Ces «ils», c’est au mieux le YouTubeur du dimanche qui veut se faire quelques sous: «George Soros avec la complicité de Joe Biden finance les radeaux de migrants. Et n’oubliez pas le pouce bleu; dans la description vous trouverez un lien Tipeee pour soutenir mon action contre les grands méchants.»

Au pire, ce sont les groupes d’influence (des vrais ceux-là) qui manipulent les gens dans leurs propres intérêts. Dernièrement, j’ai vu passer sur WhatsApp une intox juste extraordinaire de débilité qui ciblait les Latinos des États-Unis pour les convaincre de voter Trump: Trump aurait stoppé le déploiement de la 5G, Trump aurait stoppé l’organisation ID2020 fondée par Bill Gates (fondation ayant pour but d’implanter des puces aux gens avec la complicité des gouvernements, l’ONU et l’OMS)… Zoli messaze agrémenté de beaucoup de zolis drapeaux zaméricains. Et qui est en fait une récupération d’une ancienne intox du mois de mai. Dans le journal Le Temps d’il y a quelques jours, on pouvait effectivement lire que beaucoup de Latinos de Floride avaient voté Trump à cause des messages véhiculés sur les réseaux sociaux. M’enfin (comme dirait Gaston), je m’égare…

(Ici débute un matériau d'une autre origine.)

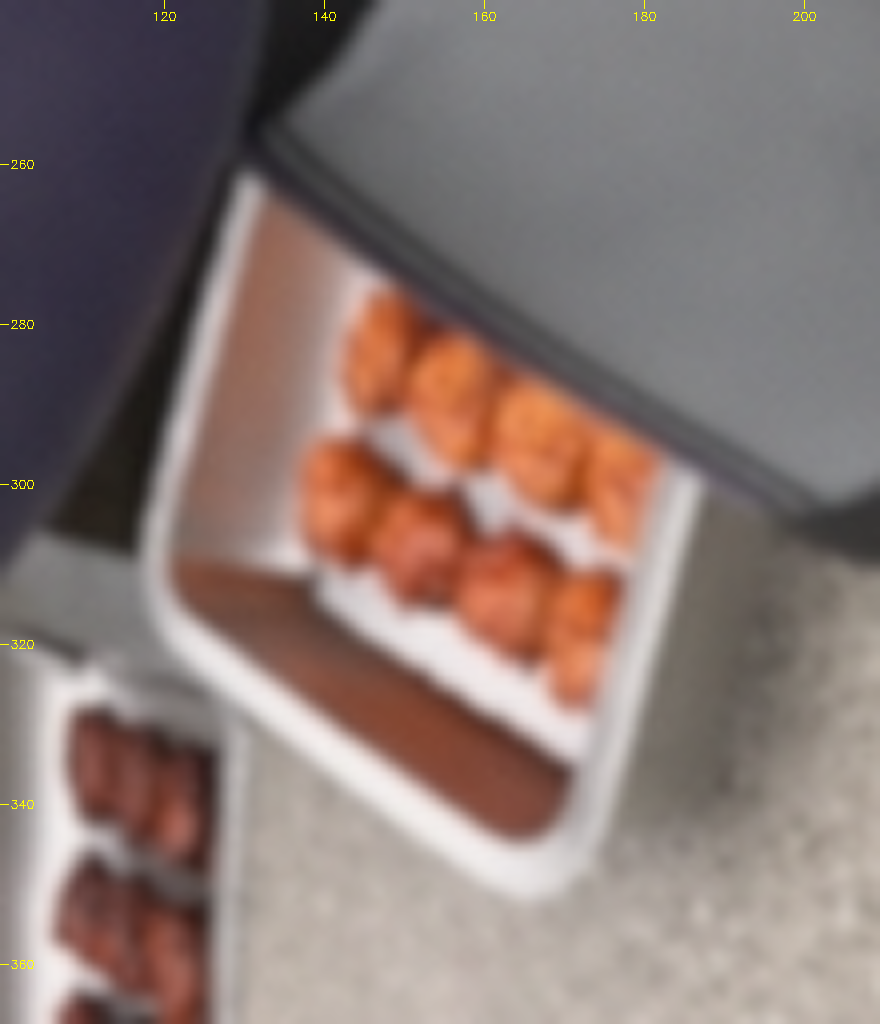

Tout ça pour dire que les théories du complot ont sans doute encore beaucoup d’autres points communs, comme celui d’être non crédibles uniquement par la nécessité d’assurer la complicité et le silence de plusieurs centaines, voire de milliers de personnes; d’être souvent floues sur qui sont les «ils» et les «on» qui nous mentent et nous manipulent; d’être incapables de fournir le moindre début de preuve de leurs affirmations, etc. Ah et j’allais oublier: elles ont aussi encore de beaux jours devant elles!

Bonus pour les plus courageux

Comme le dit Étienne Klein, les résultats de la science sont connus de tous (la Terre est ronde, les vaccins protègent des maladies contagieuses…) mais pour combattre les idées fausses, il ne faudrait pas simplement enseigner le quoi, mais le comment; ne pas enseigner que le résultat, qui peut être balayé d’un revers de la main, mais le chemin qui y a mené. Cela est joliment illustré par un passage d’un discours de Richard Feynman:

«Un garçon m’a demandé: “Tu vois l’oiseau sur le tronc là-bas? Quel est son nom?”
J’ai dit: “J’en ai pas la moindre idée.”
Il a dit: “C’est une grive à gorge rousse. Ton père ne t’apprend pas grand-chose en sciences.”

J’ai souri intérieurement parce que mon père m’avait déjà enseigné que le nom ne dit rien de l’oiseau. Il m’avait dit: “Tu as vu cet oiseau: en anglais on l’appelle brown-throated thrush, mais en allemand on l’appelle Halsenflügel, et les chinois l’appellent 赤颈鸫, et même si tu connais tous ces noms, tu ne connais toujours rien de l’oiseau, tu ne sais que quelque chose sur les hommes, comment ils appellent l’oiseau. En fait cette grive chante, apprend à voler à ses jeunes, et pendant l’été elle vole si loin à travers tout le pays, et personne ne sait comment elle trouve son chemin” et ainsi de suite.»

Merci à Philippe Guglielmetti pour la traduction de ce discours.